The next step, which will be left to other researchers, would be to find human counterparts to the starvationresistant genes found in the flies. “If we understand the pathway that is leading to this over-storage of fat in people, then pharmaceutical companies can design drugs that could counteract the predisposition to gain weight,” she says. “These drugs might not only help the Pima, but they might also help others in the general population who have a milder version of the same problem.”

The Link to Malnutrition

For decades, scientists have theorized that genetics play the critical role in the epidemic of type II diabetes among the Pima Indians, where more than 50 percent of the adults over age 35 have the disease.

“These are the highest type II rates in the world. The question is, ‘Why?’” anthropology professor Daniel Benyshek says. “The answer so far has been this thrifty gene idea. In my view, genes likely play some role, but I think something else of equal — if not greater — importance is at work too.”

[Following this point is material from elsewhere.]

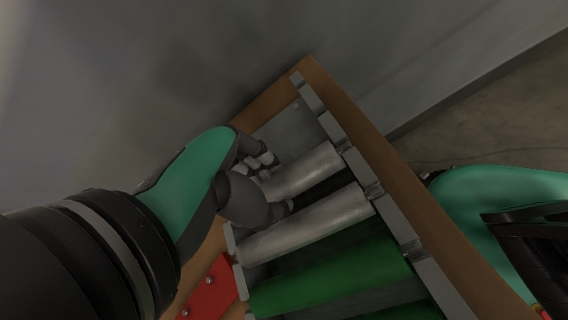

The evidence for Benyshek’s theory comes from animal and human studies done since the early 1990s that suggest malnutrition among pregnant mothers can predispose their offspring to the disease. He believes the malnutrition sets in motion a cycle in which the predisposition to type II diabetes can be transmitted from generation to generation.

Low birth weight is a sign of maternal malnutrition. Benyshek cites a study on British adults who were underweight when they were born in the 1930s and ’40s. Researchers later found they had a high incidence of type II diabetes. Studies with rats, in which pregnant mothers were malnourished, also found a high incidence of type II diabetes in their offspring.

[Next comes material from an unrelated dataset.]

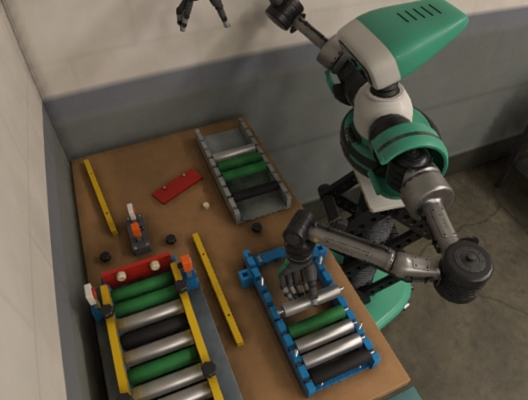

For subsequent generations, Benyshek thinks a different mechanism is at work. Diabetic mothers have high blood-sugar levels if the disease it not controlled, and this can affect the biological development of fetuses and predispose them to get type II diabetes, he says. “Once it gets started, it can be propagated from generation to generation. That’s the bottom line.”

With the Pima, he suggests the malnourishment occurred during the period of extreme privation that followed the late 19th century settlement of the American West. The Pima had been successful irrigation farmers in Arizona, but when the settlers arrived, the Pima lost much of their land and almost all their irrigation water. This plunged the tribe into economic darkness, Benyshek says. “They couldn’t grow their food and they couldn’t afford to buy it. People were literally starving to death.”

When the deprivation began to end in the 1950s, he says, the pendulum swung toward obesity, a high risk factor for type II diabetes, and incidence of the disease began to soar.

Benyshek theorizes that it may be possible to break the cycle by controlling blood-sugar levels during pregnancy through diet, exercise, and medication. He is now testing his thesis on rats. “We’ll know the results in December,” he says. “If the animal tests are promising, the next thing to do is find a way to test it with humans to see if we can end the cycle.”

(Above) Biological sciences professors Deborah Hoshizaki and Allen Gibbs are searching for links to starvation resistance.

(Below) Anthropology Professor Daniel Benyshek believes malnourishment among Native americans in the 19th centruy plays a role in today's diabetes problem.